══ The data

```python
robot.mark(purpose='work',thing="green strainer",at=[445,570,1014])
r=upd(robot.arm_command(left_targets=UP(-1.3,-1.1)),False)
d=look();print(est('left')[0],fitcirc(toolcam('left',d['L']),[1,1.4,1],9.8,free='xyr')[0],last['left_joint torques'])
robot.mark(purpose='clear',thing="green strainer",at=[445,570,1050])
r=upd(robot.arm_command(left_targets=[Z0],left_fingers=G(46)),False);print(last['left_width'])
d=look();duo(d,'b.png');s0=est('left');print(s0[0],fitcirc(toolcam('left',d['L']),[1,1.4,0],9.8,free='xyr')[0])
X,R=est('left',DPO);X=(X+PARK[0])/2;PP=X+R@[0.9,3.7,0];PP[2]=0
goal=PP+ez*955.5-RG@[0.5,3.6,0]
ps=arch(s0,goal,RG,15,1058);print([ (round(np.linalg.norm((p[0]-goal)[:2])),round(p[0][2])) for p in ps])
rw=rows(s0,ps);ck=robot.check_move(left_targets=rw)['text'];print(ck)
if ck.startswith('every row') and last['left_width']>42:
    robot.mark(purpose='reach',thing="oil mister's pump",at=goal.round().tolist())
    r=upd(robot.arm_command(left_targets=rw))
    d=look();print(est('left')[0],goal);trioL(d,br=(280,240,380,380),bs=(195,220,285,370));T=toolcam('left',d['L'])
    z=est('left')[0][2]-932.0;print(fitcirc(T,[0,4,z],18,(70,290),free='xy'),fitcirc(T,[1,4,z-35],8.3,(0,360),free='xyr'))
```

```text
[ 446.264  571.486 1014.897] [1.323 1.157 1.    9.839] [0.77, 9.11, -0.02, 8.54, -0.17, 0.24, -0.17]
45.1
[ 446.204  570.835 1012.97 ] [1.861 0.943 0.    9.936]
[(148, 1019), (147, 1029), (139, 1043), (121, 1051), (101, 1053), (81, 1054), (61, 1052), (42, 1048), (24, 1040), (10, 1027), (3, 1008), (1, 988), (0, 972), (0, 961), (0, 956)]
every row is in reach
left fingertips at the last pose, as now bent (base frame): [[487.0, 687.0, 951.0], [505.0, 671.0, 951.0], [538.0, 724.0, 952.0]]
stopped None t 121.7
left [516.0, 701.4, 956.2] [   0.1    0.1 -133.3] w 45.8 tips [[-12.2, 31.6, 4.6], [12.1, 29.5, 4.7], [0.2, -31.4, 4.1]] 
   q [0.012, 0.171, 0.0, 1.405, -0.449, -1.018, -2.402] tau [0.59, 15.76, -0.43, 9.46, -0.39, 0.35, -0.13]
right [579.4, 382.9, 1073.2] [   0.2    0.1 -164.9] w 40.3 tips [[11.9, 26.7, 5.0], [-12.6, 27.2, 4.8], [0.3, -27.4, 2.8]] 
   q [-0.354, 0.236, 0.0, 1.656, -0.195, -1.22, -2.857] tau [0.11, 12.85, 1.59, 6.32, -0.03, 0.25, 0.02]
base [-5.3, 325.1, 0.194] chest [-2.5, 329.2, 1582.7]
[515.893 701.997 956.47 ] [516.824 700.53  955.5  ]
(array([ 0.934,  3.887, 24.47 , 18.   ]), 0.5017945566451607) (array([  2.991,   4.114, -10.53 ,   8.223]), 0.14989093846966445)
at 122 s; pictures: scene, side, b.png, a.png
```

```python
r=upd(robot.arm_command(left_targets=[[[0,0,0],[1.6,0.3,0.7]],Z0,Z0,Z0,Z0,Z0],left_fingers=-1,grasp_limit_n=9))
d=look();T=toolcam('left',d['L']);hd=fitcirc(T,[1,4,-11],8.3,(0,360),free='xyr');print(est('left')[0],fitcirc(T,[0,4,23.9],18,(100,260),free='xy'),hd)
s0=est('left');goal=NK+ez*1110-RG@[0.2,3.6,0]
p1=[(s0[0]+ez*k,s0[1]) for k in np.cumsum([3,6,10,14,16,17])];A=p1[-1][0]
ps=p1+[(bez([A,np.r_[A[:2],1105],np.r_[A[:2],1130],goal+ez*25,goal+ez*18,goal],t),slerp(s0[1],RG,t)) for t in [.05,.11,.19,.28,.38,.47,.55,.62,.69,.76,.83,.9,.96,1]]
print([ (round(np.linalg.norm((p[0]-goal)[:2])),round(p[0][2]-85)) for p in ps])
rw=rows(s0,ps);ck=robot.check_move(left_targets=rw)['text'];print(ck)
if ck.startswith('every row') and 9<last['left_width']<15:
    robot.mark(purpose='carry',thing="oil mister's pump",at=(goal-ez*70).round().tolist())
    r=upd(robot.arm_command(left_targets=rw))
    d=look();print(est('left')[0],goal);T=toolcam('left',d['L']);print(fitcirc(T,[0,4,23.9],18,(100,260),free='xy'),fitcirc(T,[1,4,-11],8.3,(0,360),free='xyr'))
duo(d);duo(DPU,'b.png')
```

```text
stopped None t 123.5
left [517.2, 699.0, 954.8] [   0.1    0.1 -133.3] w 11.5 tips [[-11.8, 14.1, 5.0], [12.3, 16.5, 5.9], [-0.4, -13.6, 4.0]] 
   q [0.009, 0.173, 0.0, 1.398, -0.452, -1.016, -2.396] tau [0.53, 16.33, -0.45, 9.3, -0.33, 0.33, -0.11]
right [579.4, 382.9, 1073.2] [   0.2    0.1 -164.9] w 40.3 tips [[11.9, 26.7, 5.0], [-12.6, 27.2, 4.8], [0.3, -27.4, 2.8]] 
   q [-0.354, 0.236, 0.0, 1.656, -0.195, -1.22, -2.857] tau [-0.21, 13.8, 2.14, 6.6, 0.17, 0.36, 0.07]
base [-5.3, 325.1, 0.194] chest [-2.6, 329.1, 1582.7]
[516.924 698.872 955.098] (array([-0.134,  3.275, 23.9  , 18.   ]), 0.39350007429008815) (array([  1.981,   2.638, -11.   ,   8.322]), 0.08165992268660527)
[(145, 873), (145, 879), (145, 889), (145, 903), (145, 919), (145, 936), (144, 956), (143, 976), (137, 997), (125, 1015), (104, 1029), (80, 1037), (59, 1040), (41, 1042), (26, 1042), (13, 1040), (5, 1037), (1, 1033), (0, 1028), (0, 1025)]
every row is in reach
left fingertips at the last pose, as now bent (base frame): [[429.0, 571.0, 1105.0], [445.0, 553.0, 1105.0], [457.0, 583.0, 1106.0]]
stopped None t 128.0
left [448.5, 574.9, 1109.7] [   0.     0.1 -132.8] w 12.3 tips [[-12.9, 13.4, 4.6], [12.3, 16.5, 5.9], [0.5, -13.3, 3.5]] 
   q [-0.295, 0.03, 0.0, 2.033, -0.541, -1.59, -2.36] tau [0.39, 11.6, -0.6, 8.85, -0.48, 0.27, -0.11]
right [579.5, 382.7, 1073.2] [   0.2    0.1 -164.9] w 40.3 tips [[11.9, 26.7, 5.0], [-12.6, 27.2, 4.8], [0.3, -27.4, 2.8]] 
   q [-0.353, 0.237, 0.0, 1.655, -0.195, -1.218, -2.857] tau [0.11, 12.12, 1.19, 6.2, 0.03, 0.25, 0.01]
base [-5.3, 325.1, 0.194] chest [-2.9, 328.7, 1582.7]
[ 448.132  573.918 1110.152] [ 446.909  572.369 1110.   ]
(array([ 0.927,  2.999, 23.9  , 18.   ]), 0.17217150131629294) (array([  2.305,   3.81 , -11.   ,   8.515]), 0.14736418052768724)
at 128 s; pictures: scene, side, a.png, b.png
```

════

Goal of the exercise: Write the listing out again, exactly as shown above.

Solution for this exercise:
```python
robot.mark(purpose='work',thing="green strainer",at=[445,570,1014])
r=upd(robot.arm_command(left_targets=UP(-1.3,-1.1)),False)
d=look();print(est('left')[0],fitcirc(toolcam('left',d['L']),[1,1.4,1],9.8,free='xyr')[0],last['left_joint torques'])
robot.mark(purpose='clear',thing="green strainer",at=[445,570,1050])
r=upd(robot.arm_command(left_targets=[Z0],left_fingers=G(46)),False);print(last['left_width'])
d=look();duo(d,'b.png');s0=est('left');print(s0[0],fitcirc(toolcam('left',d['L']),[1,1.4,0],9.8,free='xyr')[0])
X,R=est('left',DPO);X=(X+PARK[0])/2;PP=X+R@[0.9,3.7,0];PP[2]=0
goal=PP+ez*955.5-RG@[0.5,3.6,0]
ps=arch(s0,goal,RG,15,1058);print([ (round(np.linalg.norm((p[0]-goal)[:2])),round(p[0][2])) for p in ps])
rw=rows(s0,ps);ck=robot.check_move(left_targets=rw)['text'];print(ck)
if ck.startswith('every row') and last['left_width']>42:
    robot.mark(purpose='reach',thing="oil mister's pump",at=goal.round().tolist())
    r=upd(robot.arm_command(left_targets=rw))
    d=look();print(est('left')[0],goal);trioL(d,br=(280,240,380,380),bs=(195,220,285,370));T=toolcam('left',d['L'])
    z=est('left')[0][2]-932.0;print(fitcirc(T,[0,4,z],18,(70,290),free='xy'),fitcirc(T,[1,4,z-35],8.3,(0,360),free='xyr'))
```

```text
[ 446.264  571.486 1014.897] [1.323 1.157 1.    9.839] [0.77, 9.11, -0.02, 8.54, -0.17, 0.24, -0.17]
45.1
[ 446.204  570.835 1012.97 ] [1.861 0.943 0.    9.936]
[(148, 1019), (147, 1029), (139, 1043), (121, 1051), (101, 1053), (81, 1054), (61, 1052), (42, 1048), (24, 1040), (10, 1027), (3, 1008), (1, 988), (0, 972), (0, 961), (0, 956)]
every row is in reach
left fingertips at the last pose, as now bent (base frame): [[487.0, 687.0, 951.0], [505.0, 671.0, 951.0], [538.0, 724.0, 952.0]]
stopped None t 121.7
left [516.0, 701.4, 956.2] [   0.1    0.1 -133.3] w 45.8 tips [[-12.2, 31.6, 4.6], [12.1, 29.5, 4.7], [0.2, -31.4, 4.1]] 
   q [0.012, 0.171, 0.0, 1.405, -0.449, -1.018, -2.402] tau [0.59, 15.76, -0.43, 9.46, -0.39, 0.35, -0.13]
right [579.4, 382.9, 1073.2] [   0.2    0.1 -164.9] w 40.3 tips [[11.9, 26.7, 5.0], [-12.6, 27.2, 4.8], [0.3, -27.4, 2.8]] 
   q [-0.354, 0.236, 0.0, 1.656, -0.195, -1.22, -2.857] tau [0.11, 12.85, 1.59, 6.32, -0.03, 0.25, 0.02]
base [-5.3, 325.1, 0.194] chest [-2.5, 329.2, 1582.7]
[515.893 701.997 956.47 ] [516.824 700.53  955.5  ]
(array([ 0.934,  3.887, 24.47 , 18.   ]), 0.5017945566451607) (array([  2.991,   4.114, -10.53 ,   8.223]), 0.14989093846966445)
at 122 s; pictures: scene, side, b.png, a.png
```

```python
r=upd(robot.arm_command(left_targets=[[[0,0,0],[1.6,0.3,0.7]],Z0,Z0,Z0,Z0,Z0],left_fingers=-1,grasp_limit_n=9))
d=look();T=toolcam('left',d['L']);hd=fitcirc(T,[1,4,-11],8.3,(0,360),free='xyr');print(est('left')[0],fitcirc(T,[0,4,23.9],18,(100,260),free='xy'),hd)
s0=est('left');goal=NK+ez*1110-RG@[0.2,3.6,0]
p1=[(s0[0]+ez*k,s0[1]) for k in np.cumsum([3,6,10,14,16,17])];A=p1[-1][0]
ps=p1+[(bez([A,np.r_[A[:2],1105],np.r_[A[:2],1130],goal+ez*25,goal+ez*18,goal],t),slerp(s0[1],RG,t)) for t in [.05,.11,.19,.28,.38,.47,.55,.62,.69,.76,.83,.9,.96,1]]
print([ (round(np.linalg.norm((p[0]-goal)[:2])),round(p[0][2]-85)) for p in ps])
rw=rows(s0,ps);ck=robot.check_move(left_targets=rw)['text'];print(ck)
if ck.startswith('every row') and 9<last['left_width']<15:
    robot.mark(purpose='carry',thing="oil mister's pump",at=(goal-ez*70).round().tolist())
    r=upd(robot.arm_command(left_targets=rw))
    d=look();print(est('left')[0],goal);T=toolcam('left',d['L']);print(fitcirc(T,[0,4,23.9],18,(100,260),free='xy'),fitcirc(T,[1,4,-11],8.3,(0,360),free='xyr'))
duo(d);duo(DPU,'b.png')
```

```text
stopped None t 123.5
left [517.2, 699.0, 954.8] [   0.1    0.1 -133.3] w 11.5 tips [[-11.8, 14.1, 5.0], [12.3, 16.5, 5.9], [-0.4, -13.6, 4.0]] 
   q [0.009, 0.173, 0.0, 1.398, -0.452, -1.016, -2.396] tau [0.53, 16.33, -0.45, 9.3, -0.33, 0.33, -0.11]
right [579.4, 382.9, 1073.2] [   0.2    0.1 -164.9] w 40.3 tips [[11.9, 26.7, 5.0], [-12.6, 27.2, 4.8], [0.3, -27.4, 2.8]] 
   q [-0.354, 0.236, 0.0, 1.656, -0.195, -1.22, -2.857] tau [-0.21, 13.8, 2.14, 6.6, 0.17, 0.36, 0.07]
base [-5.3, 325.1, 0.194] chest [-2.6, 329.1, 1582.7]
[516.924 698.872 955.098] (array([-0.134,  3.275, 23.9  , 18.   ]), 0.39350007429008815) (array([  1.981,   2.638, -11.   ,   8.322]), 0.08165992268660527)
[(145, 873), (145, 879), (145, 889), (145, 903), (145, 919), (145, 936), (144, 956), (143, 976), (137, 997), (125, 1015), (104, 1029), (80, 1037), (59, 1040), (41, 1042), (26, 1042), (13, 1040), (5, 1037), (1, 1033), (0, 1028), (0, 1025)]
every row is in reach
left fingertips at the last pose, as now bent (base frame): [[429.0, 571.0, 1105.0], [445.0, 553.0, 1105.0], [457.0, 583.0, 1106.0]]
stopped None t 128.0
left [448.5, 574.9, 1109.7] [   0.     0.1 -132.8] w 12.3 tips [[-12.9, 13.4, 4.6], [12.3, 16.5, 5.9], [0.5, -13.3, 3.5]] 
   q [-0.295, 0.03, 0.0, 2.033, -0.541, -1.59, -2.36] tau [0.39, 11.6, -0.6, 8.85, -0.48, 0.27, -0.11]
right [579.5, 382.7, 1073.2] [   0.2    0.1 -164.9] w 40.3 tips [[11.9, 26.7, 5.0], [-12.6, 27.2, 4.8], [0.3, -27.4, 2.8]] 
   q [-0.353, 0.237, 0.0, 1.655, -0.195, -1.218, -2.857] tau [0.11, 12.12, 1.19, 6.2, 0.03, 0.25, 0.01]
base [-5.3, 325.1, 0.194] chest [-2.9, 328.7, 1582.7]
[ 448.132  573.918 1110.152] [ 446.909  572.369 1110.   ]
(array([ 0.927,  2.999, 23.9  , 18.   ]), 0.17217150131629294) (array([  2.305,   3.81 , -11.   ,   8.515]), 0.14736418052768724)
at 128 s; pictures: scene, side, a.png, b.png
```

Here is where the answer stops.